Cocaine Bear Knows What It Is and Embraces the Chaos

Cocaine Bear is a 2023 comedy starring the late great Ray Liotta and a bear.  In this movie, a bear injests a large amount of Satan Sugar and turns into a 500 pound killing machine, tearing through anyone in its way to get its next fix. 

In a sense, Cocaine Bear is a variety show with a series of colorful guest performers who encounter Cocaine Bear before something violent happens to them.   Imagine The Late Late Show if James Cordon ripped all of the guests limb from limb… you know, like James Cordon in any public service industry situation.  What I’m trying to say is, James Cordon sucks and The Late Late Show would be better if it was hosted by Cocaine Bear.

So, this movie is a riot.  It is a gory, violent, hyper-aware riot that is never intended to be taken seriously.   That is exactly why this movie works:  Cocaine Bear knows exactly what it is and maintains a light, self-aware tone.   It doesn’t bother with realism or keeping things grounded.  The situations and characters are ridiculous and unapologetically so.   This movie is Snakes on a Plane without the restraint.  

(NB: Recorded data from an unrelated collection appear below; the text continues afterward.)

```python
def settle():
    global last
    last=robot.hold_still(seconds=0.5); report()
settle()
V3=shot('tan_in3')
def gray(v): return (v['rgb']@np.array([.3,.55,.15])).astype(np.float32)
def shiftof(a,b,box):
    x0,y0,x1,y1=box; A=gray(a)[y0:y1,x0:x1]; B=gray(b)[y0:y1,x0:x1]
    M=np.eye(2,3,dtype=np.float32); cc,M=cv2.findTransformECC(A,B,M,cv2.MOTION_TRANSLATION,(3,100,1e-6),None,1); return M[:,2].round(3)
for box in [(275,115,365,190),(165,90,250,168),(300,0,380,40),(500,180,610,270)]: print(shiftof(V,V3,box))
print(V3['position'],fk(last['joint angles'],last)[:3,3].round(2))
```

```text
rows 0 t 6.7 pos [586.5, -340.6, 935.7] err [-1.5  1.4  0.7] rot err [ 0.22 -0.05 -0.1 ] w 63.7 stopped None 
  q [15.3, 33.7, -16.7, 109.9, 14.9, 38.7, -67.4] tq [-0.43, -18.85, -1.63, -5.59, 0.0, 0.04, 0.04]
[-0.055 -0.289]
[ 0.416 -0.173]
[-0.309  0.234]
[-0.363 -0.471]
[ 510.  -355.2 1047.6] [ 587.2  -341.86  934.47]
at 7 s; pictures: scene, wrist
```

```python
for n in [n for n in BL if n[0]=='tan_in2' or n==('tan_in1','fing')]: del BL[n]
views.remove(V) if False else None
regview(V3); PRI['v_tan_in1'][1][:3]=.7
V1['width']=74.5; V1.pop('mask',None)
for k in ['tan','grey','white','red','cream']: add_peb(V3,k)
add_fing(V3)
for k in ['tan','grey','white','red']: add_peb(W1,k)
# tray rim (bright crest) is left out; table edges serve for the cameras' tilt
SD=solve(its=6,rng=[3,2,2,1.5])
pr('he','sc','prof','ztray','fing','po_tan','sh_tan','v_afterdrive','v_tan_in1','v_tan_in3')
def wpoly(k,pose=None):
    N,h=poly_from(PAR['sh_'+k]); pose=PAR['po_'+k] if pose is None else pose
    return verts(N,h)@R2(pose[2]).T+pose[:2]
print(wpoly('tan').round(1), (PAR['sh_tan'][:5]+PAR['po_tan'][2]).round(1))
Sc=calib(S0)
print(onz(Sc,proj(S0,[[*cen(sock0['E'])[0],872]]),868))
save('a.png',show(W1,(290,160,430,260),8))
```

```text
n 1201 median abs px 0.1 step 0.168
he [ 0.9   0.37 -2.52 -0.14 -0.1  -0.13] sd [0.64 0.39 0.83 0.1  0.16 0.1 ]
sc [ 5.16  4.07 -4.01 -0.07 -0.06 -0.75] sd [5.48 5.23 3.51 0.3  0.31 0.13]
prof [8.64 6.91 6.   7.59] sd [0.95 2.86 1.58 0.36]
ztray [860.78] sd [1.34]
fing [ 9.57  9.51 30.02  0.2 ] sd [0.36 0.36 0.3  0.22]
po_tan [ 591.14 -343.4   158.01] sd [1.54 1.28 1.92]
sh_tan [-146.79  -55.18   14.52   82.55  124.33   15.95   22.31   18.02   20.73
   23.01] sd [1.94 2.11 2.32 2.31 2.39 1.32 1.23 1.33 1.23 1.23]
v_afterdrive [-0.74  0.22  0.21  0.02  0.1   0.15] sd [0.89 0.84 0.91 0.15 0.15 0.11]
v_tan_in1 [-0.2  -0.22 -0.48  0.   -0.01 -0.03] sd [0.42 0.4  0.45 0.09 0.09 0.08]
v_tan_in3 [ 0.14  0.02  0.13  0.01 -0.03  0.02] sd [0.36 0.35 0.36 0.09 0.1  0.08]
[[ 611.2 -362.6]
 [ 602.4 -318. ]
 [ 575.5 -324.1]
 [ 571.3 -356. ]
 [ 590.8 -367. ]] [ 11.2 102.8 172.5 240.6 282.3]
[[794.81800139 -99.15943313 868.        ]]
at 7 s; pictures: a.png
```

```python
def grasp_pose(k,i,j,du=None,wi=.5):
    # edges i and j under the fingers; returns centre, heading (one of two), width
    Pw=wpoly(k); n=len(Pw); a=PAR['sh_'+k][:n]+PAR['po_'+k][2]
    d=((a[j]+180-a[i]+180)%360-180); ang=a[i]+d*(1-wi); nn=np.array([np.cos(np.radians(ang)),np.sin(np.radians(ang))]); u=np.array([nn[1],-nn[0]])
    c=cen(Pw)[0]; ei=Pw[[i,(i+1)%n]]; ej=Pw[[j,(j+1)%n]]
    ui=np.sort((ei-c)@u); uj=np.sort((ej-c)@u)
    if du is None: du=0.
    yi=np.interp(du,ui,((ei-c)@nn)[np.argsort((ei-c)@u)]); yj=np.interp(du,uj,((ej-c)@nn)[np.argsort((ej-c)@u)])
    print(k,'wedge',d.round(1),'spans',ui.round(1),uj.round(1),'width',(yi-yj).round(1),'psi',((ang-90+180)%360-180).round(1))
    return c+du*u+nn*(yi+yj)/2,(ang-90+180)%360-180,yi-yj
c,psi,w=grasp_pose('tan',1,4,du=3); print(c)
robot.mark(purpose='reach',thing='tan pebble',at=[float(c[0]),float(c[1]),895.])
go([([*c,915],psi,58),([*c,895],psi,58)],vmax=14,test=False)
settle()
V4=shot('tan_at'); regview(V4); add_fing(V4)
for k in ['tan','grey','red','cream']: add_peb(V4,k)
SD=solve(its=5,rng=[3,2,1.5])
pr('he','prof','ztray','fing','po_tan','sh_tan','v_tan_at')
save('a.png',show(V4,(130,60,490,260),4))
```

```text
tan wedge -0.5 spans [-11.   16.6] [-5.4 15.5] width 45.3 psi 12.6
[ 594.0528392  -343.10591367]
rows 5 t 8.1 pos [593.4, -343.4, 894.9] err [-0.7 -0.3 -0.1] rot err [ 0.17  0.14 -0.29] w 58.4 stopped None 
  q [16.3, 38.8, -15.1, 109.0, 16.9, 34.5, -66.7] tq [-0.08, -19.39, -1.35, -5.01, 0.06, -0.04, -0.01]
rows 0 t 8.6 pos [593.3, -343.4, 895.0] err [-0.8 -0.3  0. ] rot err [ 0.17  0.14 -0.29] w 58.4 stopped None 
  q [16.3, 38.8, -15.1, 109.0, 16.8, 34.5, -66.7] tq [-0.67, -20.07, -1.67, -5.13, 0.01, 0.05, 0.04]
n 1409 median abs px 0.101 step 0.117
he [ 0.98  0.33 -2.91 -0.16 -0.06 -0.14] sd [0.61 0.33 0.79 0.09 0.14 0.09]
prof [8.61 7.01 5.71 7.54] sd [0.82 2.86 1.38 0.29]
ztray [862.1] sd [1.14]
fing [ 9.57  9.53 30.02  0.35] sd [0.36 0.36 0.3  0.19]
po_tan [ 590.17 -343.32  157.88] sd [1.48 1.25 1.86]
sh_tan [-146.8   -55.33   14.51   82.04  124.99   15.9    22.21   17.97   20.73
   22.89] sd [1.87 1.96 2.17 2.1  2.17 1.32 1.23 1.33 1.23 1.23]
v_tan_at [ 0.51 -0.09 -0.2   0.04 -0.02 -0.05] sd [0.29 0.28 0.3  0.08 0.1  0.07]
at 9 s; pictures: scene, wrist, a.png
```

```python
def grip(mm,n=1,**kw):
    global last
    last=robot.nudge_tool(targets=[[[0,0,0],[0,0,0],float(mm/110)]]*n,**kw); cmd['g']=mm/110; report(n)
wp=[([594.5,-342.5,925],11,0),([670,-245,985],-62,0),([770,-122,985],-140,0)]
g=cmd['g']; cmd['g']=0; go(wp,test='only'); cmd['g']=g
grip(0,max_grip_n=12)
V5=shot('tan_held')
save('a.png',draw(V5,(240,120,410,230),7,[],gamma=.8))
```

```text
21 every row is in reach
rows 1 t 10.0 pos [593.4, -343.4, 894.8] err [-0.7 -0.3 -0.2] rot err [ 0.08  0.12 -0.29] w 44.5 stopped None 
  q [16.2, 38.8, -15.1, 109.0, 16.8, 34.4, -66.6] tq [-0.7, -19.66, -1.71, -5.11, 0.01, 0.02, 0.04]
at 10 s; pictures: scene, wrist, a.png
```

Since the characters are really nothing more than cartoony archetypes, Cocaine Bear never comes off as cynical and mean.  This allows the movie to fully embrace its own glorious cartoony hedonism unimpeded. 

For example, Margo Martindale, the greatest character actor in the known universe according to Bojack Horseman, plays a park ranger in his film and, if I knew nothing about this movie, I would think that this WAS a fake movie from Bojack Horseman.  Martindale is so hilarious in this role that every scene she is in is pure gold.

We also have Alden Ehrenreich, young Han Solo, as an emotionally wrecked gangster’s son, O’Shea Jackson Jr. playing a pitch perfect drug dealer who is just done with all the ridiculousness that keeps coming his direction, Keri Russell as a mom so completely out of her element that you’re just waiting for the bear to turn her into a statistic, Jesse Tyler Ferguson as a wildlife expert right out of a Disney Channel sit com,  Isiah Whitlock Jr. as a cop apparently only a few weeks from retirement, and so many more. 

I want to put a special spotlight on young actor, Christian Convery, who plays the character of Henry.  He’s the blond curly haired kid who gets all the best lines in the trailers.  This young man is hysterical in every scene he’s in.  I hope that when my dream sequels of Meth Shark, Heroin Lion, and Adderall Sloth are made, Henry is there to stand against them or at least run away from them screaming. 

The late Ray Liotta makes what I believe is his final film appearance in this movie playing – you guessed it – a gangster.   He’s over the top, he’s ridiculous, and it looked like he had a grand time.  I’m not sad this was his last movie.  It was great. 

What keeps Cocaine Bear going… other than the cocaine, of course, is that there really is only the thinnest of plots stringing it together with minimal stakes.  This movie exists to have fun with a stupid concept.   Unfortunately, the movie makes the disappointing decision to try and concoct an actual story during the final act with actual stakes and, sadly, I think that this robbed the movie of what made it so entertaining.  These dozen characters didn’t have to converge and the movie didn’t have to mean anything.  This could have been a loose analogy where the characters never collided and I would have been happy.   Sadly, the need to bring the human characters’ stories to a conclusion, only made me wish that the final act had more bear because, let’s face it… the bear was the star the whole time.  Not the people.

All in all, though, this was a grand time.  A ludicrous motion picture and I do believe that I laughed harder at this film than I have at any comedy in a long time.  It makes me think that more so-called comedies need killer animals in them.  Imagine “You People… and a Wolf!”, “A Madea Homecoming with a Tiger”, “Lyle Lyle Crocodile… and an Alligator!”  “Bros… and a Bear!” 

The possibilities are endless and I believe they should be explored in an expansive cinematic comedy universe. 

 I’m going to start writing the scripts now.